沖縄海洋博公園の近くに備瀬という静かな集落があり、そこには防風林としてフクの樹を植えています。
フクの樹はフィリピンが原産地と言われています。風が強い地域ではまっすぐに上に伸び、枝を広く張る風避けのための防風林としてフクの樹を植えるそうです。石垣島や宮古島、西表島などの昔風の沖縄が残っている集落では今でもよく見られます。
備瀬のフク木並木は一歩集落の中に入ると少し日陰の涼しい風が吹き、真夏の沖縄の暑さを忘れさせてくれます。道幅は車が通るには難しいぐらい細く、これがかえって車の進入を防ぎ歩道専用のような落ち着きを出します。
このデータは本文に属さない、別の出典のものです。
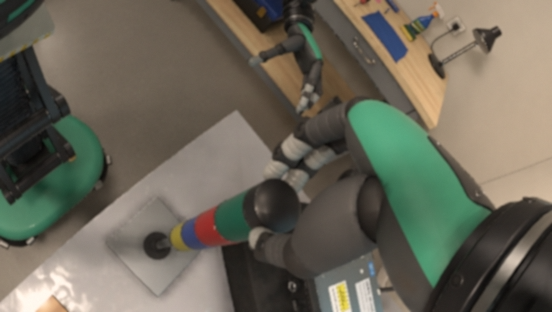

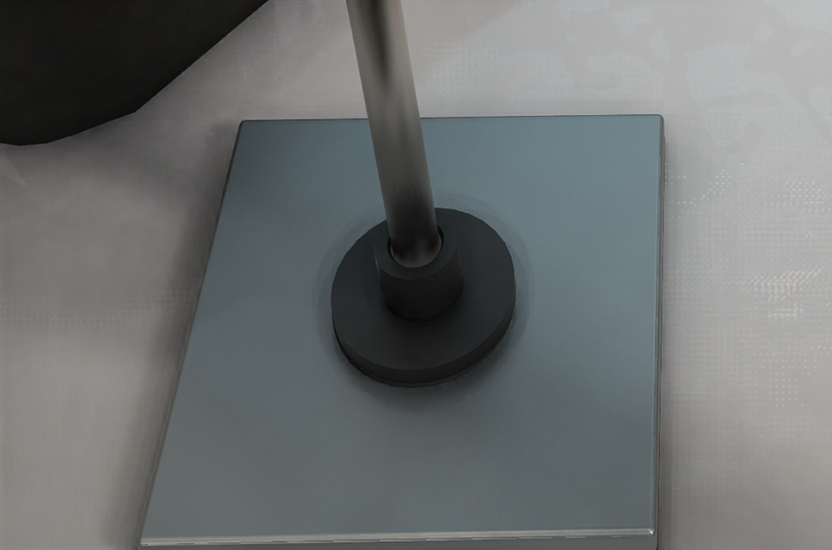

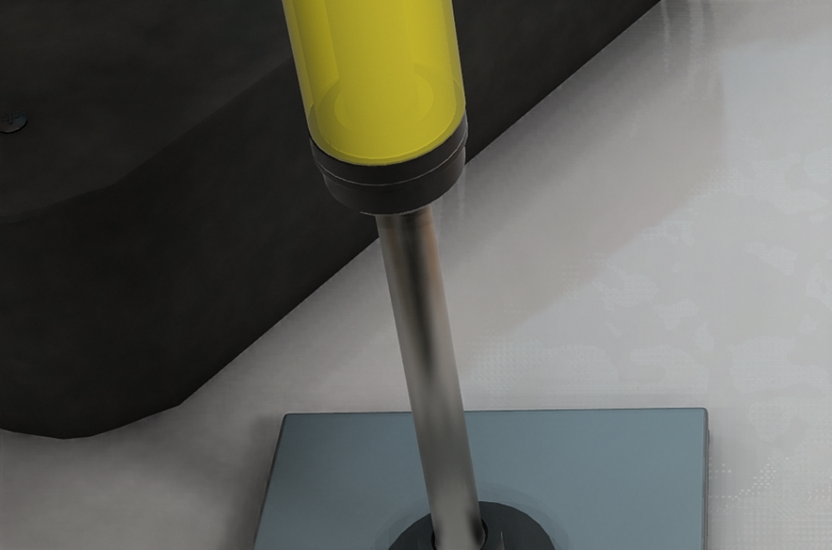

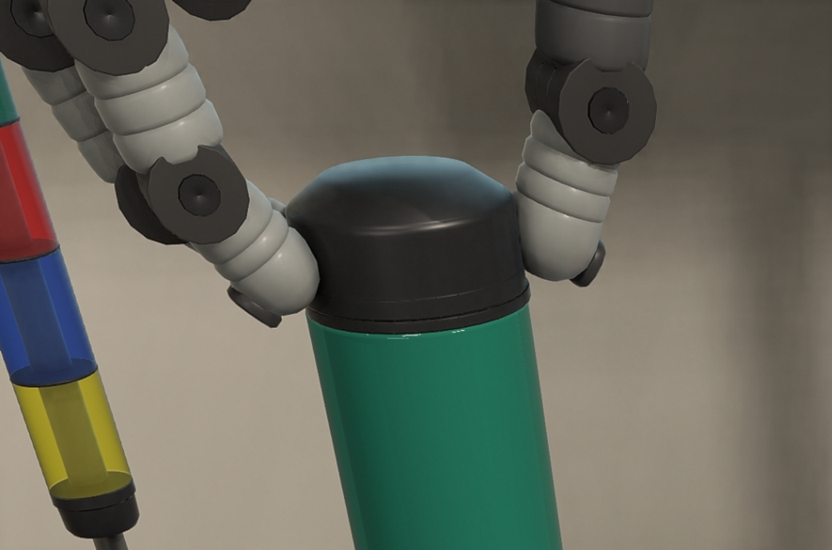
並木に囲まれた各区画には、台風のために漆喰で固めた屋根瓦の沖縄風の木造のおうちが残っています。日が当たる所にはバナナの木やパパイヤの木がところどころに見られます。
この落ち着いた古き沖縄の雰囲気を慕う人気が観光客に広がり、今では水牛に観覧車を引かせ、村を一周する観光資源になっています。水牛もあまりに暑い時はやる気がなくなり、8月の暑中はお休みをしていました。
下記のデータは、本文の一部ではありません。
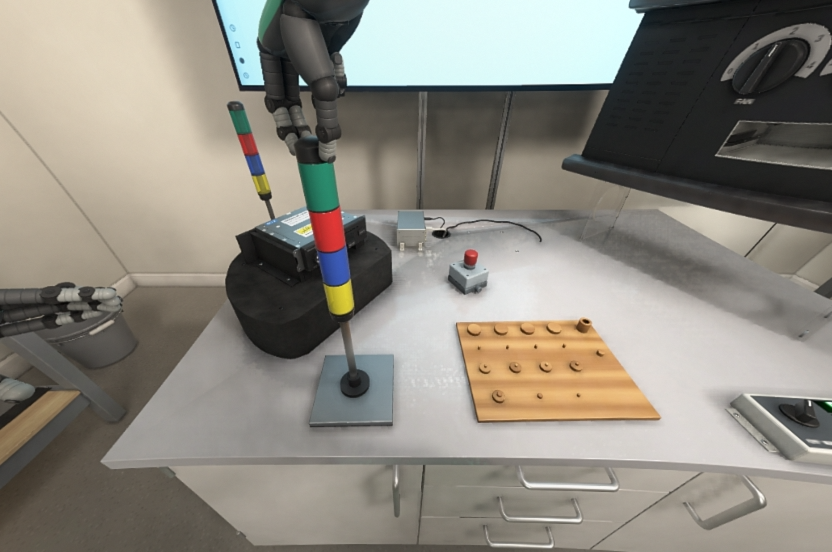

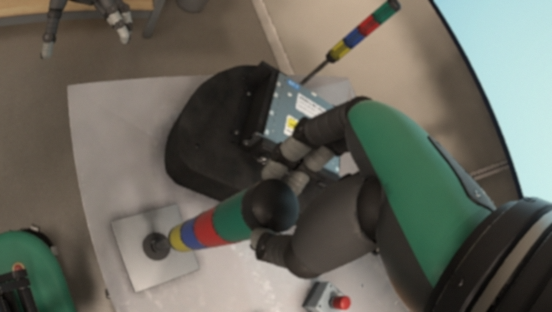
林の中を歩いていて家の中から人声や音楽の音が聞こえてくると、思わず聞き耳をたてたくなります。
しかし、話している言葉は意味がわかりません。もし、リクエストできるなら流れる音楽は琉球三味線の爪弾きで何か物憂げな恋の物語などの曲がいいのではないかと思いました。
同じような路がグルグルと続いているので、気をつけないと道に迷って同じところをグルグルと回ってしまうこともあります。しかし、損をした気持ちにはなりません。目的があって歩くのではなく、本当にこの沖縄の雰囲気を楽しんでいる逍遥なのですから。